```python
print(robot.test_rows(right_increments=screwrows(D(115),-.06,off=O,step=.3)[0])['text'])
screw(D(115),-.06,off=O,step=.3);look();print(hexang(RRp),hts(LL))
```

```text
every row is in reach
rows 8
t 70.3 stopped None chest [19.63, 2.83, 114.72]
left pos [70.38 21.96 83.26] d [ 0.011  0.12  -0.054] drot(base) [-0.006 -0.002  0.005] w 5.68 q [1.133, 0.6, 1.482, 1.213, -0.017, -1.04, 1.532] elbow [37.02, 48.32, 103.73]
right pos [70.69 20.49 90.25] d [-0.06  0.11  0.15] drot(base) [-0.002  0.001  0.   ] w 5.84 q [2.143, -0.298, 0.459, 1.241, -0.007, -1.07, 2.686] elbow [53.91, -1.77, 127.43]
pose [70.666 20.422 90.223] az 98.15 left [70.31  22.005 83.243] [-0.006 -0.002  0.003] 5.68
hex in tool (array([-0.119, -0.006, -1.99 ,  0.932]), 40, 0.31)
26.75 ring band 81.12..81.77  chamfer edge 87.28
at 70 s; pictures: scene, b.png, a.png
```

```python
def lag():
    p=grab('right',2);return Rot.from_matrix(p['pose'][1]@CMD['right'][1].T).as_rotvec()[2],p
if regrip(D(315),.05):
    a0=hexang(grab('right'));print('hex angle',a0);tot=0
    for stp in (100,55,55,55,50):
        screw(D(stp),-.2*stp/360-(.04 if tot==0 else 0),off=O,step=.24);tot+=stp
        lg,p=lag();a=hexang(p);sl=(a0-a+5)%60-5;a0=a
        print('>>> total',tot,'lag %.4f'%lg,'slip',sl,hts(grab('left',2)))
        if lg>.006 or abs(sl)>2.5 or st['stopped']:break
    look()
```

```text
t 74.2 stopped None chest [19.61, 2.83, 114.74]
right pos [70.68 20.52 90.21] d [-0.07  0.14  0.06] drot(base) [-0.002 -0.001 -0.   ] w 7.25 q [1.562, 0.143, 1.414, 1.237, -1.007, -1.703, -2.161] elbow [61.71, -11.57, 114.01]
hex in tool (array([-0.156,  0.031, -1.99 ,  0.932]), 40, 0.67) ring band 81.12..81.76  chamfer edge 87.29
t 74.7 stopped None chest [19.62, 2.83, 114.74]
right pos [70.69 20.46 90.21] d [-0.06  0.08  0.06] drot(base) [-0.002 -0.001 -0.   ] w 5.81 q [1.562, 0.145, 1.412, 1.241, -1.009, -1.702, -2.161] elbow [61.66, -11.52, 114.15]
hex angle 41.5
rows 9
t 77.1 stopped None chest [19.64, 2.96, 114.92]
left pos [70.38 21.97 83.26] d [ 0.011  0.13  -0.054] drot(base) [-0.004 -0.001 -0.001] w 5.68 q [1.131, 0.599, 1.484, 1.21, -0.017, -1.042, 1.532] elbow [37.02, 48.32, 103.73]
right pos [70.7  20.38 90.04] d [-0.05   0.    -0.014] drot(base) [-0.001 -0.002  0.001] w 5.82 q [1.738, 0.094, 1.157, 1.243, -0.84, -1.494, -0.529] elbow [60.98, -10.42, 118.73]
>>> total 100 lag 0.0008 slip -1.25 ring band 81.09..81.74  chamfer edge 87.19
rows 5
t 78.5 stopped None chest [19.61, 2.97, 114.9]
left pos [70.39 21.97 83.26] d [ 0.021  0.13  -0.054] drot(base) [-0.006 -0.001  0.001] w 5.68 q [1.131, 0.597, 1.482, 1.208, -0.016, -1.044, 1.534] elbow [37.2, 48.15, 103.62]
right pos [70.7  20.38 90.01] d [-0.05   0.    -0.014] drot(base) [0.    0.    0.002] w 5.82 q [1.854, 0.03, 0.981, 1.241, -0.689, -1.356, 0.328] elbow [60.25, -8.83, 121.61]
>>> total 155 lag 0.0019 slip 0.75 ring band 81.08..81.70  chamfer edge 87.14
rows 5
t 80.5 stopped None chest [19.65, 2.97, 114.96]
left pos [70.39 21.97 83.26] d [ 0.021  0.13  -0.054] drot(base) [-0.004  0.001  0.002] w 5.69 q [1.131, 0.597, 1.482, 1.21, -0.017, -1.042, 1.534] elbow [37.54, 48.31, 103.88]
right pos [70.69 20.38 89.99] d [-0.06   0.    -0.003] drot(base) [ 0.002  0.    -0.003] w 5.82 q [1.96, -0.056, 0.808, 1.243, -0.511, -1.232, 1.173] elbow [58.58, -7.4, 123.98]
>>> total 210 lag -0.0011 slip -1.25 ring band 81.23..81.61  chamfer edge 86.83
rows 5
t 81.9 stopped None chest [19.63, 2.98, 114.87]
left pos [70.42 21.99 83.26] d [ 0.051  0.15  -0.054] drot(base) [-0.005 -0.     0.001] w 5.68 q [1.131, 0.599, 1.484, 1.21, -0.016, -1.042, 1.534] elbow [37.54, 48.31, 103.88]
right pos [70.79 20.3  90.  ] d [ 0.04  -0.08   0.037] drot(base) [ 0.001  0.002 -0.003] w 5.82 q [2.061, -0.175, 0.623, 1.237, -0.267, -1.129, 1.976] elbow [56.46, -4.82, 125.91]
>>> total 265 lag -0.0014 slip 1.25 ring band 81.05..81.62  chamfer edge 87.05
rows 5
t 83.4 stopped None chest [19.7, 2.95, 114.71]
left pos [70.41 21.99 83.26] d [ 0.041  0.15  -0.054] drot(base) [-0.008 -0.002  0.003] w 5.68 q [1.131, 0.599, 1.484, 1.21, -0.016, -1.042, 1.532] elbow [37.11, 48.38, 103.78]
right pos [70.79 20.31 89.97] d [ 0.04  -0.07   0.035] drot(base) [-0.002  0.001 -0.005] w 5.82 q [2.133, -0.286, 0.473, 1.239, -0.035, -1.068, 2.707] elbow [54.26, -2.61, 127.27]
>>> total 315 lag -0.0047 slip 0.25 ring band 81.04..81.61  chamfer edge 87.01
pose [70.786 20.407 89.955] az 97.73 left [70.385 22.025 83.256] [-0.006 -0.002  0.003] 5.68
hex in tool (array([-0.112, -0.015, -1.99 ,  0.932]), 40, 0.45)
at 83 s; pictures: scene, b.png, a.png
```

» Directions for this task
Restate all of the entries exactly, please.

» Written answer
```python
print(robot.test_rows(right_increments=screwrows(D(115),-.06,off=O,step=.3)[0])['text'])
screw(D(115),-.06,off=O,step=.3);look();print(hexang(RRp),hts(LL))
```

```text
every row is in reach
rows 8
t 70.3 stopped None chest [19.63, 2.83, 114.72]
left pos [70.38 21.96 83.26] d [ 0.011  0.12  -0.054] drot(base) [-0.006 -0.002  0.005] w 5.68 q [1.133, 0.6, 1.482, 1.213, -0.017, -1.04, 1.532] elbow [37.02, 48.32, 103.73]
right pos [70.69 20.49 90.25] d [-0.06  0.11  0.15] drot(base) [-0.002  0.001  0.   ] w 5.84 q [2.143, -0.298, 0.459, 1.241, -0.007, -1.07, 2.686] elbow [53.91, -1.77, 127.43]
pose [70.666 20.422 90.223] az 98.15 left [70.31  22.005 83.243] [-0.006 -0.002  0.003] 5.68
hex in tool (array([-0.119, -0.006, -1.99 ,  0.932]), 40, 0.31)
26.75 ring band 81.12..81.77  chamfer edge 87.28
at 70 s; pictures: scene, b.png, a.png
```

```python
def lag():
    p=grab('right',2);return Rot.from_matrix(p['pose'][1]@CMD['right'][1].T).as_rotvec()[2],p
if regrip(D(315),.05):
    a0=hexang(grab('right'));print('hex angle',a0);tot=0
    for stp in (100,55,55,55,50):
        screw(D(stp),-.2*stp/360-(.04 if tot==0 else 0),off=O,step=.24);tot+=stp
        lg,p=lag();a=hexang(p);sl=(a0-a+5)%60-5;a0=a
        print('>>> total',tot,'lag %.4f'%lg,'slip',sl,hts(grab('left',2)))
        if lg>.006 or abs(sl)>2.5 or st['stopped']:break
    look()
```

```text
t 74.2 stopped None chest [19.61, 2.83, 114.74]
right pos [70.68 20.52 90.21] d [-0.07  0.14  0.06] drot(base) [-0.002 -0.001 -0.   ] w 7.25 q [1.562, 0.143, 1.414, 1.237, -1.007, -1.703, -2.161] elbow [61.71, -11.57, 114.01]
hex in tool (array([-0.156,  0.031, -1.99 ,  0.932]), 40, 0.67) ring band 81.12..81.76  chamfer edge 87.29
t 74.7 stopped None chest [19.62, 2.83, 114.74]
right pos [70.69 20.46 90.21] d [-0.06  0.08  0.06] drot(base) [-0.002 -0.001 -0.   ] w 5.81 q [1.562, 0.145, 1.412, 1.241, -1.009, -1.702, -2.161] elbow [61.66, -11.52, 114.15]
hex angle 41.5
rows 9
t 77.1 stopped None chest [19.64, 2.96, 114.92]
left pos [70.38 21.97 83.26] d [ 0.011  0.13  -0.054] drot(base) [-0.004 -0.001 -0.001] w 5.68 q [1.131, 0.599, 1.484, 1.21, -0.017, -1.042, 1.532] elbow [37.02, 48.32, 103.73]
right pos [70.7  20.38 90.04] d [-0.05   0.    -0.014] drot(base) [-0.001 -0.002  0.001] w 5.82 q [1.738, 0.094, 1.157, 1.243, -0.84, -1.494, -0.529] elbow [60.98, -10.42, 118.73]
>>> total 100 lag 0.0008 slip -1.25 ring band 81.09..81.74  chamfer edge 87.19
rows 5
t 78.5 stopped None chest [19.61, 2.97, 114.9]
left pos [70.39 21.97 83.26] d [ 0.021  0.13  -0.054] drot(base) [-0.006 -0.001  0.001] w 5.68 q [1.131, 0.597, 1.482, 1.208, -0.016, -1.044, 1.534] elbow [37.2, 48.15, 103.62]
right pos [70.7  20.38 90.01] d [-0.05   0.    -0.014] drot(base) [0.    0.    0.002] w 5.82 q [1.854, 0.03, 0.981, 1.241, -0.689, -1.356, 0.328] elbow [60.25, -8.83, 121.61]
>>> total 155 lag 0.0019 slip 0.75 ring band 81.08..81.70  chamfer edge 87.14
rows 5
t 80.5 stopped None chest [19.65, 2.97, 114.96]
left pos [70.39 21.97 83.26] d [ 0.021  0.13  -0.054] drot(base) [-0.004  0.001  0.002] w 5.69 q [1.131, 0.597, 1.482, 1.21, -0.017, -1.042, 1.534] elbow [37.54, 48.31, 103.88]
right pos [70.69 20.38 89.99] d [-0.06   0.    -0.003] drot(base) [ 0.002  0.    -0.003] w 5.82 q [1.96, -0.056, 0.808, 1.243, -0.511, -1.232, 1.173] elbow [58.58, -7.4, 123.98]
>>> total 210 lag -0.0011 slip -1.25 ring band 81.23..81.61  chamfer edge 86.83
rows 5
t 81.9 stopped None chest [19.63, 2.98, 114.87]
left pos [70.42 21.99 83.26] d [ 0.051  0.15  -0.054] drot(base) [-0.005 -0.     0.001] w 5.68 q [1.131, 0.599, 1.484, 1.21, -0.016, -1.042, 1.534] elbow [37.54, 48.31, 103.88]
right pos [70.79 20.3  90.  ] d [ 0.04  -0.08   0.037] drot(base) [ 0.001  0.002 -0.003] w 5.82 q [2.061, -0.175, 0.623, 1.237, -0.267, -1.129, 1.976] elbow [56.46, -4.82, 125.91]
>>> total 265 lag -0.0014 slip 1.25 ring band 81.05..81.62  chamfer edge 87.05
rows 5
t 83.4 stopped None chest [19.7, 2.95, 114.71]
left pos [70.41 21.99 83.26] d [ 0.041  0.15  -0.054] drot(base) [-0.008 -0.002  0.003] w 5.68 q [1.131, 0.599, 1.484, 1.21, -0.016, -1.042, 1.532] elbow [37.11, 48.38, 103.78]
right pos [70.79 20.31 89.97] d [ 0.04  -0.07   0.035] drot(base) [-0.002  0.001 -0.005] w 5.82 q [2.133, -0.286, 0.473, 1.239, -0.035, -1.068, 2.707] elbow [54.26, -2.61, 127.27]
>>> total 315 lag -0.0047 slip 0.25 ring band 81.04..81.61  chamfer edge 87.01
pose [70.786 20.407 89.955] az 97.73 left [70.385 22.025 83.256] [-0.006 -0.002  0.003] 5.68
hex in tool (array([-0.112, -0.015, -1.99 ,  0.932]), 40, 0.45)
at 83 s; pictures: scene, b.png, a.png
```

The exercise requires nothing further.